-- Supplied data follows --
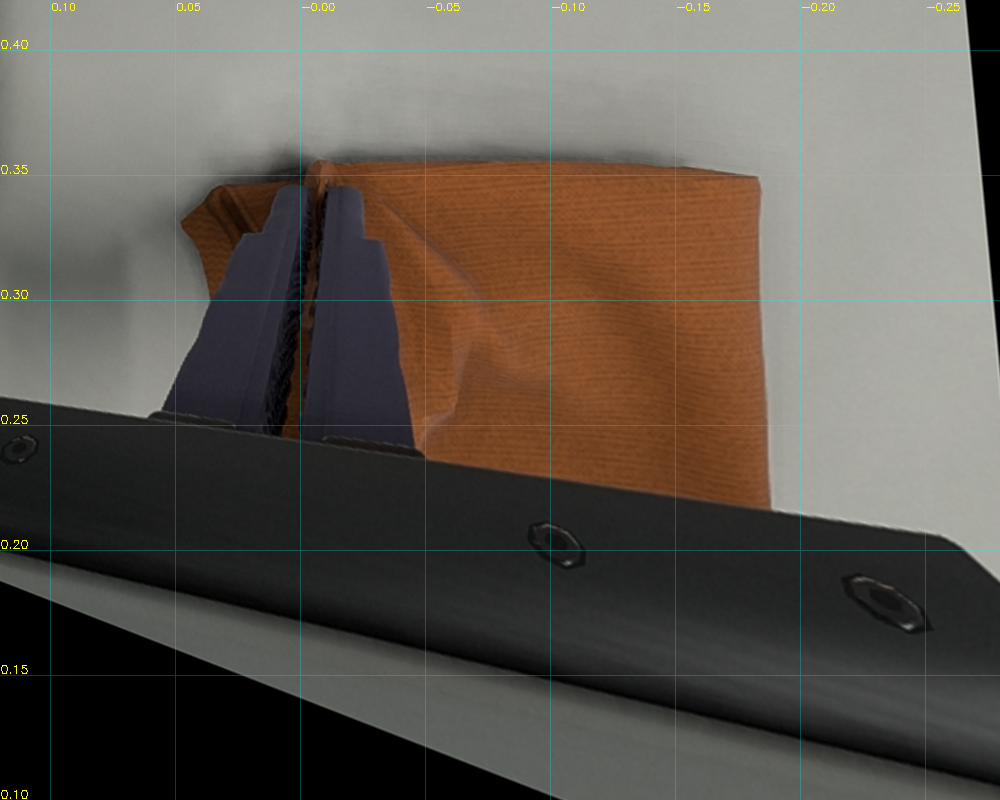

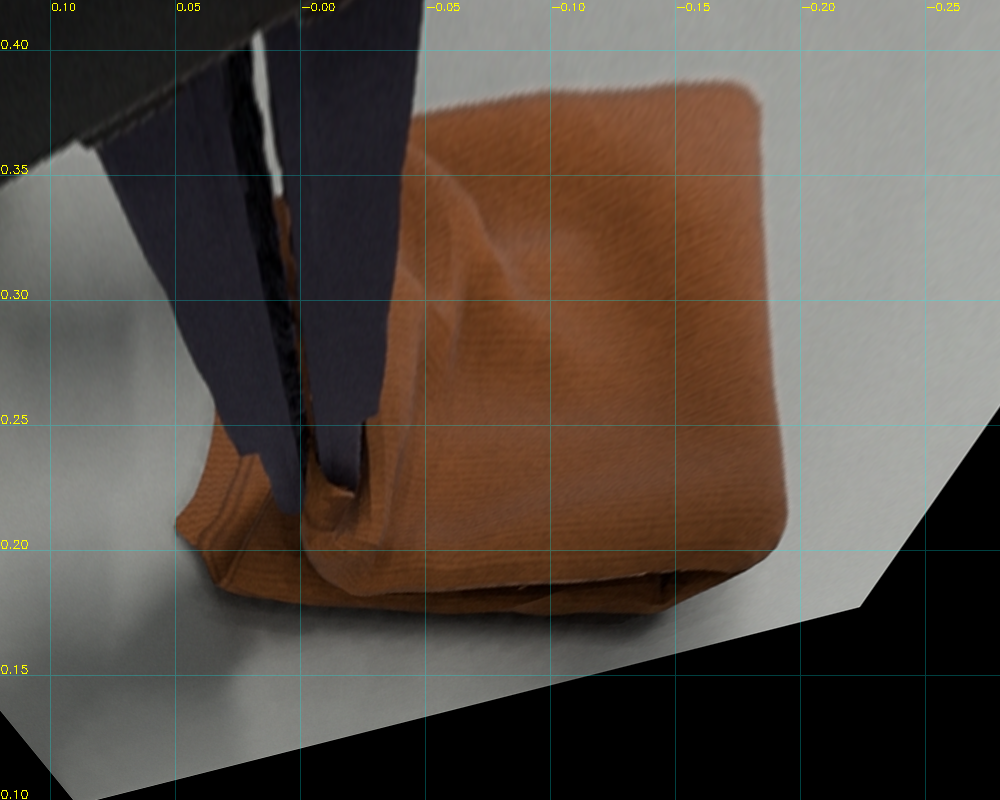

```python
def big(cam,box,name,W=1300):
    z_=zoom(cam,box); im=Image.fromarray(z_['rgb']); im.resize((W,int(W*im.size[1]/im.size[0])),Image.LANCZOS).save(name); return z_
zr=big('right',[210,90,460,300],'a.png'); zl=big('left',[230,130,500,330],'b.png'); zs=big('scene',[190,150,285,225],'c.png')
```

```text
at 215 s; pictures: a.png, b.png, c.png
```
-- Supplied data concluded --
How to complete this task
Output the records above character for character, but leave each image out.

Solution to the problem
```python
def big(cam,box,name,W=1300):
    z_=zoom(cam,box); im=Image.fromarray(z_['rgb']); im.resize((W,int(W*im.size[1]/im.size[0])),Image.LANCZOS).save(name); return z_
zr=big('right',[210,90,460,300],'a.png'); zl=big('left',[230,130,500,330],'b.png'); zs=big('scene',[190,150,285,225],'c.png')
```

```text
at 215 s; pictures: a.png, b.png, c.png
```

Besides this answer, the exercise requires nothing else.